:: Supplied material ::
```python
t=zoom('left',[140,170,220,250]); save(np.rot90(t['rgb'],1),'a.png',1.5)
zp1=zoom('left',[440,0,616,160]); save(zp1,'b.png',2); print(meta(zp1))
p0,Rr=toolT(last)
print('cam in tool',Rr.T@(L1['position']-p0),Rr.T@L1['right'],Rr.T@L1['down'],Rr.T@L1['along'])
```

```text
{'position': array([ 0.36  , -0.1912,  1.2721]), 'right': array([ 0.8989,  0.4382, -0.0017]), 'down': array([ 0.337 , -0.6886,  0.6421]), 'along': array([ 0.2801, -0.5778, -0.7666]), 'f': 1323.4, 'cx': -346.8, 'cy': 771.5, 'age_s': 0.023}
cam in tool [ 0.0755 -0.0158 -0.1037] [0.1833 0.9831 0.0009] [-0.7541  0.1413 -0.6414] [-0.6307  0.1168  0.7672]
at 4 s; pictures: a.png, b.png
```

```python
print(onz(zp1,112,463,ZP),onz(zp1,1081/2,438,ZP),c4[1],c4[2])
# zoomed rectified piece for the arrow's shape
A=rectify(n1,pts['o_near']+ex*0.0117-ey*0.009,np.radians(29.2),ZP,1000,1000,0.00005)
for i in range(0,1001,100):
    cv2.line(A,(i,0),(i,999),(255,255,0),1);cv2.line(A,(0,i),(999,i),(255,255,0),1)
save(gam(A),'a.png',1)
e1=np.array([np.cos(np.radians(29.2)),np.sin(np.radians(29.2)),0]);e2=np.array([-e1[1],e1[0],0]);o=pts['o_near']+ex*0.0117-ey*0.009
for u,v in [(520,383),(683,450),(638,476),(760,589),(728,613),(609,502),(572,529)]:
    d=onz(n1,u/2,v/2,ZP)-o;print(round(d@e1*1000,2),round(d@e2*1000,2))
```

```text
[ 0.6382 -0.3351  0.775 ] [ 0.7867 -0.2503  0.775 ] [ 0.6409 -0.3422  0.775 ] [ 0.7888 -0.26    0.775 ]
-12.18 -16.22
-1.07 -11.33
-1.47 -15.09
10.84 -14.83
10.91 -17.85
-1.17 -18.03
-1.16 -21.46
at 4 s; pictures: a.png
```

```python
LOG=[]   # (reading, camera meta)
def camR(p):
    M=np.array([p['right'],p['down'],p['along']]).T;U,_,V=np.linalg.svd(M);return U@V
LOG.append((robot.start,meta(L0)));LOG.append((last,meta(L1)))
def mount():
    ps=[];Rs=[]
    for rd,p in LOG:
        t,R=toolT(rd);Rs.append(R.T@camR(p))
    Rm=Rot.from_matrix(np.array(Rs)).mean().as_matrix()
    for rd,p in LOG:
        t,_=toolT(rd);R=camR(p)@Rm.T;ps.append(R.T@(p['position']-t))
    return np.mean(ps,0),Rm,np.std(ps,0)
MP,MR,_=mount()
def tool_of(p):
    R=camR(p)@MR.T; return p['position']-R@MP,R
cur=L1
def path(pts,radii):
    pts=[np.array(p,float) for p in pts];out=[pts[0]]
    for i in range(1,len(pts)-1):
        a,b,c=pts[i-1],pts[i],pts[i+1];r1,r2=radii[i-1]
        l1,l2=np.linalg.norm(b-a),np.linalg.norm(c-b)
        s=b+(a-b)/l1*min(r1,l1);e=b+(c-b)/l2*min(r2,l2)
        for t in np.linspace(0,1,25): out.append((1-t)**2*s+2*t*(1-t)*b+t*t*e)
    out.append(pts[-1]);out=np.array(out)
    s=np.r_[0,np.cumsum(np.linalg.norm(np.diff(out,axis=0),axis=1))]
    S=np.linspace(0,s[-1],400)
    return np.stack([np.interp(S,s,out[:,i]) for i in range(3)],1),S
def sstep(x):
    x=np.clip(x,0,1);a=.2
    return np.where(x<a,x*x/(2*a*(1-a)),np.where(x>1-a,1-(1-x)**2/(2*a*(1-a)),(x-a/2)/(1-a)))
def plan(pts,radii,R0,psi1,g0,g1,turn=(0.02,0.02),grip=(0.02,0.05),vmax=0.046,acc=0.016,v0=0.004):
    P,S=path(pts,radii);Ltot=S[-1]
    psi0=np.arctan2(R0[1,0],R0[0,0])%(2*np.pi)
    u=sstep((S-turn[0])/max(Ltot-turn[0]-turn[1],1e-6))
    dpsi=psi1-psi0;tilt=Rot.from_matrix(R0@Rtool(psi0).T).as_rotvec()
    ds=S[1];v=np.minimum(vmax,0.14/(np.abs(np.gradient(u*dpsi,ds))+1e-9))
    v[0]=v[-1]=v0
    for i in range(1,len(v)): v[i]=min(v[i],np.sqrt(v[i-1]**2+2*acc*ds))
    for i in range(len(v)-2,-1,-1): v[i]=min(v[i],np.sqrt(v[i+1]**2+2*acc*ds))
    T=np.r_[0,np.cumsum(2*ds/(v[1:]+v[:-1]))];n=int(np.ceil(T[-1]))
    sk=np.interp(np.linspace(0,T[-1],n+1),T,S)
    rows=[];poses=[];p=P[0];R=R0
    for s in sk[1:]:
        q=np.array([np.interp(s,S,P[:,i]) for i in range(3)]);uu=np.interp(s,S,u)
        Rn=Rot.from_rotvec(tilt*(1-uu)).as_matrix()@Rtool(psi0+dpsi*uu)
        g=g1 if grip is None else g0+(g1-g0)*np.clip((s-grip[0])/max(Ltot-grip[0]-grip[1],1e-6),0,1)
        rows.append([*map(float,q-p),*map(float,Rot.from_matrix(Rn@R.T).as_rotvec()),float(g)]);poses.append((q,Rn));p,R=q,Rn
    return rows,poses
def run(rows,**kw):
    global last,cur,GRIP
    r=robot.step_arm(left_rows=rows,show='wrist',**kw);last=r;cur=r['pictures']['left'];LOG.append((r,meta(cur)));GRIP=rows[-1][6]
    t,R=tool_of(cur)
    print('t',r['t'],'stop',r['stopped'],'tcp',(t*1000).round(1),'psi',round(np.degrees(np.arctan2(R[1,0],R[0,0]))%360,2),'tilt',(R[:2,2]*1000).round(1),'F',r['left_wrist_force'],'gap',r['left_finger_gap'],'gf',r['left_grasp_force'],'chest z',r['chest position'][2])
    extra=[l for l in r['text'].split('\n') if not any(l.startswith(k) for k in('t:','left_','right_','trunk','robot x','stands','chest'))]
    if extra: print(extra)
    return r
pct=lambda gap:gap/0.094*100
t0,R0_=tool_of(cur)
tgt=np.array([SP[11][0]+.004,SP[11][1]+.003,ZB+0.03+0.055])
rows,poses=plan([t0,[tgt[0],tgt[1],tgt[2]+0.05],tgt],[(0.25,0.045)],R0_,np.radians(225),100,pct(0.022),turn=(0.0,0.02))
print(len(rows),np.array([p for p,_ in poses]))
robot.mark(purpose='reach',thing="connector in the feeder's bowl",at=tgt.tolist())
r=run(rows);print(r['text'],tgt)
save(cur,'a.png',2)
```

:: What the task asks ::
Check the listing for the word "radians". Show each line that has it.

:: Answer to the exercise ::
A=rectify(n1,pts['o_near']+ex*0.0117-ey*0.009,np.radians(29.2),ZP,1000,1000,0.00005)
e1=np.array([np.cos(np.radians(29.2)),np.sin(np.radians(29.2)),0]);e2=np.array([-e1[1],e1[0],0]);o=pts['o_near']+ex*0.0117-ey*0.009
rows,poses=plan([t0,[tgt[0],tgt[1],tgt[2]+0.05],tgt],[(0.25,0.045)],R0_,np.radians(225),100,pct(0.022),turn=(0.0,0.02))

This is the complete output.